Prove that a sequence is decreasing and find its limit (e)

Question

$b_n=(1+\frac1n)^{n+1}$

Prove that $b_n$ is decreasing and that $\lim_{n \to \infty}b_n=e$

Deduce that $e<3$.

Any help would be appreciated.

Edit: we can't use log/ln nor derive or integrate because we haven't covered that yet.

Answer 1

Without using induction, you could take the log of $b_n$ and then the limit is much clearer : \begin{eqnarray*} \lim_{x\rightarrow \infty} log(b_n) &=& \lim_{x\rightarrow \infty}(n+1)log(1 + \frac1n)\\ &=& \lim_{x\rightarrow \infty} (n+1)(\frac1n + 0(n^{-2}))\\ &=& \lim_{x\rightarrow \infty}\frac{n+1}{n}\\ &=& 1 \end{eqnarray*}

So $\lim_{x\rightarrow \infty} b_n = e^1 = e$

To show it is decreasing, consider $\frac{b_{n+1}}{b_n}$ perhaps? Then check that for some $n_0\in \mathbb N$, $b_{n_0} <3$ which implies that $e<3$ since $b_n$ is a decreasing sequence.

Answer 2

Hint: Write $(1+\frac1n)^{n+1}=e^{(n+1)\ln(1+\frac1n)}$.

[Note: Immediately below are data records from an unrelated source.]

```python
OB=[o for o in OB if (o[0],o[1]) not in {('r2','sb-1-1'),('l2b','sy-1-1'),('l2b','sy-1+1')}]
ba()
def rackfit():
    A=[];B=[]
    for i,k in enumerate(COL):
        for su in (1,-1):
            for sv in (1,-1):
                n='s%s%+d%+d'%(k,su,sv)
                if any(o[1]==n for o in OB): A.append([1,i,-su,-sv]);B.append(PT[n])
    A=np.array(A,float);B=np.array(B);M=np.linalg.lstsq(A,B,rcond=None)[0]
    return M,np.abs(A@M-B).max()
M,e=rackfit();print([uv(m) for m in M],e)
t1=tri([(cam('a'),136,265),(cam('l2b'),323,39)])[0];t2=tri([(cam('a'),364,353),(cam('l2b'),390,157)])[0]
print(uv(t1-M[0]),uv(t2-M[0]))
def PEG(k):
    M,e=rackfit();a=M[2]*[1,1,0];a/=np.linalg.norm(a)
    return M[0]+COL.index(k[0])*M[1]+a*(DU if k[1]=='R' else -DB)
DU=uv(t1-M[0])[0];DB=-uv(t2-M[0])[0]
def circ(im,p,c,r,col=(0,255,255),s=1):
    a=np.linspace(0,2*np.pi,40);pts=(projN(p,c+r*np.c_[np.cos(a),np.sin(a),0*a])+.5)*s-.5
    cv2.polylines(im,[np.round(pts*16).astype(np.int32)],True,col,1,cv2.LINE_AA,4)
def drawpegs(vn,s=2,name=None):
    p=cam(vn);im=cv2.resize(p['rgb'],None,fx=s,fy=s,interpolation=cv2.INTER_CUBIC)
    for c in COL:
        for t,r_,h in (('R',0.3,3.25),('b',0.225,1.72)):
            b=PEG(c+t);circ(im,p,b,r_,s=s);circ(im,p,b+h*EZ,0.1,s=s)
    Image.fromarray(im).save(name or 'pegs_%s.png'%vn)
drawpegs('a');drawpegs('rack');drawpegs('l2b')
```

(1) What is $\lim_{n\rightarrow\infty}(n+1)\ln(1+\frac1n)$? What does this imply for the limit of the original sequence? (Hint: Continuity)

(2) What is the derivative of $e^{(x+1)\ln(1+\frac1x)}$? When is this function decreasing?

For showing $e<3$, try computing the first few terms until you get a value smaller than $3$.